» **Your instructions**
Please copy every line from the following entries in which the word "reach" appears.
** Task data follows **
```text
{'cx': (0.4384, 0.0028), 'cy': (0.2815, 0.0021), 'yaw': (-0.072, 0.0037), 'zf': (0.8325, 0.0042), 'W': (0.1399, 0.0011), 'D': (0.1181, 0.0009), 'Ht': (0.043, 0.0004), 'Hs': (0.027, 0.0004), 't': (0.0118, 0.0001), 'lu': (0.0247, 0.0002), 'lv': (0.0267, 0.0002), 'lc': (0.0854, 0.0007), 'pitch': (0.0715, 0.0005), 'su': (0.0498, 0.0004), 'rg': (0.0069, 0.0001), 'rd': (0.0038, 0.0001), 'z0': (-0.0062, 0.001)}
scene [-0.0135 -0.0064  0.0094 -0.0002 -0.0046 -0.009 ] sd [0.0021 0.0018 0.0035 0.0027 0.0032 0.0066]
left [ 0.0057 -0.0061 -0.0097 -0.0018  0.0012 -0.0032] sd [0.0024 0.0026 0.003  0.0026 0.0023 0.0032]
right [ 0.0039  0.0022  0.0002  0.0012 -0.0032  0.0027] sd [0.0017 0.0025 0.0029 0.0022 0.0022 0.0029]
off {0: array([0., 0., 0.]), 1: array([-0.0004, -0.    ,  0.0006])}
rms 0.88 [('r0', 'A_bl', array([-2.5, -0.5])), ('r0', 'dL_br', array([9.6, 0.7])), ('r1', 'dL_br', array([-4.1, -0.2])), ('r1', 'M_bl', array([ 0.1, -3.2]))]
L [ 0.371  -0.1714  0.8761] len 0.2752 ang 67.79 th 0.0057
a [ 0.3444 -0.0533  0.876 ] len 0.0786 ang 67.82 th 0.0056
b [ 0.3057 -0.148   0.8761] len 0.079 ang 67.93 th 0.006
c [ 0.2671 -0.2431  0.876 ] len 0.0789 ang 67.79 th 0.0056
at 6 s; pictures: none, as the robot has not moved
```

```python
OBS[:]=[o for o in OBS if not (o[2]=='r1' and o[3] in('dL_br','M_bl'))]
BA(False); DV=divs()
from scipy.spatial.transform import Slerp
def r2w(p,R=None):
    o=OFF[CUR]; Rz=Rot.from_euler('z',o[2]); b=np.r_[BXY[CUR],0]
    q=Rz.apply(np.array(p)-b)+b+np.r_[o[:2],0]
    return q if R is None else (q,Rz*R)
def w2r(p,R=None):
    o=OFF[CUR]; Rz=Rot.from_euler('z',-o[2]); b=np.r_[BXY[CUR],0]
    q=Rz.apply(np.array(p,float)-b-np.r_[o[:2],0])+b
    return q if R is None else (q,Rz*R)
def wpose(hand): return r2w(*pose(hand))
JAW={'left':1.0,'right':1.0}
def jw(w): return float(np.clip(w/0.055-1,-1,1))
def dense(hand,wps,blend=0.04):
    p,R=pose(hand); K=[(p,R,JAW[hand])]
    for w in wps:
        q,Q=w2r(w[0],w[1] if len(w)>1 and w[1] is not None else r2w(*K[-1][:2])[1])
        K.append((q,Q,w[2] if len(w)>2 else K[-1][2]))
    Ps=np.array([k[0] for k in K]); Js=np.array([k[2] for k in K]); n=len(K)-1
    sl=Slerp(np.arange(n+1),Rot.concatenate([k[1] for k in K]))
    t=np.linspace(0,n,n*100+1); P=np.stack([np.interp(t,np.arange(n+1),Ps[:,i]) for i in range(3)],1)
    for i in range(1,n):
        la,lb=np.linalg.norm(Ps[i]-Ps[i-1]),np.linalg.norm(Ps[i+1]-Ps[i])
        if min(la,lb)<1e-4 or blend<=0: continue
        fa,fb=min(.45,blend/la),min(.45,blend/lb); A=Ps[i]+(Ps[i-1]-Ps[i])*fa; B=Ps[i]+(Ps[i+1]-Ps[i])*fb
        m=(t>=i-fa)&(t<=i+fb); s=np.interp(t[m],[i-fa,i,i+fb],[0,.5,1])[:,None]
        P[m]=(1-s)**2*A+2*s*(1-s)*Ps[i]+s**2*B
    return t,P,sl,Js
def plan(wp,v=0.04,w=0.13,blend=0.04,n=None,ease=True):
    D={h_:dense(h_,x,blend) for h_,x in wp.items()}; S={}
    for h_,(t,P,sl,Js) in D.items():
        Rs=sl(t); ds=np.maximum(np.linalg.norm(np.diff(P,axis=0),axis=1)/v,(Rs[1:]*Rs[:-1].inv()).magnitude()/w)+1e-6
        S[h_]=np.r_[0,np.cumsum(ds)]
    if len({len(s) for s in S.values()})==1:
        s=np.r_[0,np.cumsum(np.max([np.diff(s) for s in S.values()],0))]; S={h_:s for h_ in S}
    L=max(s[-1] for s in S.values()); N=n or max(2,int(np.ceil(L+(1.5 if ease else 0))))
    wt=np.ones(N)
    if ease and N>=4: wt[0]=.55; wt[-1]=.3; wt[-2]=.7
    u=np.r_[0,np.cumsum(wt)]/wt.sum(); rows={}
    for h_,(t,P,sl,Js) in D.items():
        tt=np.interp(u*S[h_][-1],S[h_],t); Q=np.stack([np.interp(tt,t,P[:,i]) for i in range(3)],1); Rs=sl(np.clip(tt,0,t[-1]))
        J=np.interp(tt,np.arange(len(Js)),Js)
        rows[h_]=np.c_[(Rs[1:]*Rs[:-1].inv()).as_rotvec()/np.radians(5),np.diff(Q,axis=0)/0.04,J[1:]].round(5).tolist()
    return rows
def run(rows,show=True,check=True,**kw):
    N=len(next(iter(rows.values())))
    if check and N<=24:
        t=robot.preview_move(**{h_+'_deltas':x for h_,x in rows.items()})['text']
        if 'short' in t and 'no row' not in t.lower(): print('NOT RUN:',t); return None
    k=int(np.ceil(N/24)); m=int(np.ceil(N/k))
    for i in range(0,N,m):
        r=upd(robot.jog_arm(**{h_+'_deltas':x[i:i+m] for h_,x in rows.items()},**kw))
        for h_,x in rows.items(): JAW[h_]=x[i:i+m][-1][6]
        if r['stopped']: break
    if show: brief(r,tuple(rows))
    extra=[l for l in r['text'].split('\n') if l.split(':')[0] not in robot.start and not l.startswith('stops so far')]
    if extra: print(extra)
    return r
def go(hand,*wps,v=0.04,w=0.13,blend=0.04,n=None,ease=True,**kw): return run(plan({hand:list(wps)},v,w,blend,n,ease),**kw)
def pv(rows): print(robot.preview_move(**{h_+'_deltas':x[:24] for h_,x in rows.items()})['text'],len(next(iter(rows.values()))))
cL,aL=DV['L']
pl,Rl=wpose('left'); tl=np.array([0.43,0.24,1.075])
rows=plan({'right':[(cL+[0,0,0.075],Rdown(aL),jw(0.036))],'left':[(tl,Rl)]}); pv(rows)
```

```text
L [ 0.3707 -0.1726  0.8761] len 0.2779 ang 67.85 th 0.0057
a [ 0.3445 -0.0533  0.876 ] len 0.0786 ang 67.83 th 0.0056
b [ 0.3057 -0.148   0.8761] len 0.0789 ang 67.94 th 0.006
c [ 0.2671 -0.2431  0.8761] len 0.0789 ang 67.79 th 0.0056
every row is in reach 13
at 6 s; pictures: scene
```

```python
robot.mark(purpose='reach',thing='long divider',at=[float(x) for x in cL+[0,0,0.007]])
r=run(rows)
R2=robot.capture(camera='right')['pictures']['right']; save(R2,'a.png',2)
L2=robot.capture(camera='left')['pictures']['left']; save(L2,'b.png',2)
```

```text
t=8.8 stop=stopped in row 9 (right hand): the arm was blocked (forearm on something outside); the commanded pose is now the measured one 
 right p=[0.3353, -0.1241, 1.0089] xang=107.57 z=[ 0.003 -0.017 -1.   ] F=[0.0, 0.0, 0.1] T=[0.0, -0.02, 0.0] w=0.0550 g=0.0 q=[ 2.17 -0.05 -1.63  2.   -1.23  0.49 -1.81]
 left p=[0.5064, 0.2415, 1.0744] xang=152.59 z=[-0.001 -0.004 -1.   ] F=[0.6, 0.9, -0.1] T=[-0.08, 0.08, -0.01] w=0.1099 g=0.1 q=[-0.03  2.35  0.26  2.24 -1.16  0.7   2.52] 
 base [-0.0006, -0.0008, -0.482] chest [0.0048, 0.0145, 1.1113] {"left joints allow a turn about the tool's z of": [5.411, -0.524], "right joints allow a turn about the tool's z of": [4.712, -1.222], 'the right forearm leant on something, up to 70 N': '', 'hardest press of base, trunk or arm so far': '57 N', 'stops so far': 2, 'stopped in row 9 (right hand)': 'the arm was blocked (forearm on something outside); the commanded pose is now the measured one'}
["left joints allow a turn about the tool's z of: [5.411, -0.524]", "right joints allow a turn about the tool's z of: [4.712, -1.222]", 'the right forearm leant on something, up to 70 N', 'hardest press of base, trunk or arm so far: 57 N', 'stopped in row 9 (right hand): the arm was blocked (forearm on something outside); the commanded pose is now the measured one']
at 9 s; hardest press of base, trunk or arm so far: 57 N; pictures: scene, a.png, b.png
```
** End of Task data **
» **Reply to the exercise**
every row is in reach 13
robot.mark(purpose='reach',thing='long divider',at=[float(x) for x in cL+[0,0,0.007]])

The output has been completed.